With ROS - for Motion Server support

  1. Clone this repo
mkdir ~/qrw_catkin_ws/src
cd ~qrw_catkin_ws
git clone --recursive https://github.com/inria-paris-robotics-lab/quadruped-reactive-walking.git src/quadruped-reactive-walking
  1. Create conda environment. (It is recommended to use mamba instead of conda for faster/better dependencies solving)
mamba env create -f src/quadruped-reactive-walking/ros-environment.yaml
mamba activate qrw-ros
  1. Download dependencies (ROS imposes fixed versions for many packages. Thus most of qrw dependencies need to be built manually, because they are not available on conda for this particular set sub dependencies.)
vcs import --recursive < src/quadruped-reactive-walking/ros-git-deps.yaml
  1. Build

(Note for extra performances, export the following variable before building export CXXFLAGS="$CXXFLAGS -march=native", but might cause Segmentation Faults with certain boost versions)

catkin build --cmake-args -DBUILD_TESTING=OFF                    `# For faster build`               \
                          -DBUILD_BENCHMARK=OFF                  `# For faster build`               \
                          -DBUILD_BENCHMARKS=OFF                 `# For faster build (aligator)`    \
                          -DBUILD_EXAMPLES=OFF                   `# For faster build`               \
                          -DCMAKE_CXX_COMPILER_LAUNCHER='ccache' `# For faster build`               \
                          -DBUILD_WITH_MULTITHREADS=ON           `# Enable parallelization (croc)`  \
                          -DBUILD_WITH_OPENMP_SUPPORT=ON         `# Enable parallelization (algtr)` \
                          -DBUILD_CROCODDYL_COMPAT=ON            `# Aligator compatibility flag`    \
                          -DBUILD_WITH_COLLISION_SUPPORT=ON      `# Pinocchio flag`                 \
                          -DBUILD_PYTHON_INTERFACE=ON            `# Generate py bindings`           \
                          -DPYTHON_EXECUTABLE=$(which python)    `# Generate propper py bindings`   \
                          -DBUILD_WITH_ROS_SUPPORT=ON            `# Generate QRW custom ros msgs`   \
                          -DGENERATE_PYTHON_STUBS=OFF            \
                          -DCMAKE_CXX_FLAGS="$CXXFLAGS -D_LIBCPP_ENABLE_CXX17_REMOVED_UNARY_BINARY_FUNCTION" `# for compatibility between old boost (from ros) and modern c++`
  1. Source worskpace (Needs to be repeated for every new terminal)
source ~/qrw_catkin_ws/devel/setupb.bash # Linux users
source ~/qrw_catkin_ws/devel/setupb.zsh  # Mac users

Run the simulation

  • After installing the package, run python -m quadruped_reactive_walking.main_solo12_control

Tune the simulation

  • In main_solo12_control.py, you can change some of the parameters defined at the beginning of the control_loop function or by passing command-line arguments.
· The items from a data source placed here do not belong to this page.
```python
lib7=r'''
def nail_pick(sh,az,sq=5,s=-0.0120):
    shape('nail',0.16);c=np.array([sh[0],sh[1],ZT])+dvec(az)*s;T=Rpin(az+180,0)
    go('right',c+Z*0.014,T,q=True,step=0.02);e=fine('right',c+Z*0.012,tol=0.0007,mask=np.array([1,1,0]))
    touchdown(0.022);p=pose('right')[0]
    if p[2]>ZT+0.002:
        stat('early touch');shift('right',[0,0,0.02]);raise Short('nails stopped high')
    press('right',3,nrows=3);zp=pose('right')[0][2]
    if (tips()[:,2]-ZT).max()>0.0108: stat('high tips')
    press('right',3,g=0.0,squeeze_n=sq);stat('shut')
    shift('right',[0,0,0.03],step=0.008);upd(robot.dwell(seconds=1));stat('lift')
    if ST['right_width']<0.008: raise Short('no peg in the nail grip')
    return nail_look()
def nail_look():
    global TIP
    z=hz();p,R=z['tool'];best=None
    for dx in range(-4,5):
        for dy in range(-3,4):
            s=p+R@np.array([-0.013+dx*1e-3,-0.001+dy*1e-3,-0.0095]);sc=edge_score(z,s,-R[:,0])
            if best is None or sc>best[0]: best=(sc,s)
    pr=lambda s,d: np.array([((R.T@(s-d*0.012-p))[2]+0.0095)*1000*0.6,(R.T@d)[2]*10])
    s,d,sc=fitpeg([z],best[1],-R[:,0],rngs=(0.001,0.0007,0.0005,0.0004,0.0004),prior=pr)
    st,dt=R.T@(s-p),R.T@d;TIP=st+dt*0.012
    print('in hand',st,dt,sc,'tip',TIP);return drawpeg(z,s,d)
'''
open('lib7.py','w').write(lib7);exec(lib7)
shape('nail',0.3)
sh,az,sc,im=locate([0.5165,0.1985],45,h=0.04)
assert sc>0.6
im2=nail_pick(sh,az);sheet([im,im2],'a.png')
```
  • To see which CLI arguments are available, run

    python -m quadruped_reactive_walking.main_solo12_control --help
  • Set env_id to 1 to load obstacles and stairs.

  • Set use_flat_plane to False to load a ground with lots of small bumps.

  • If you have a gamepad you can control the robot with two joysticks by turning predefined_vel to False in main_solo12_control.py. Velocity limits with the joystick are defined in Joystick.py by self.VxScale (maximul lateral velocity), self.VyScale (maximum forward velocity) and self.vYawScale (maximum yaw velocity).

  • If predefined_vel = True the robot follows the reference velocity pattern. Velocity patterns are defined in walk_parameters, you can modify them or add new ones. Each profile defines forward, lateral and yaw velocities that should be reached at the associated loop iterations (in self.k_switch). There is an automatic interpolation between milestones to have a smooth reference velocity command.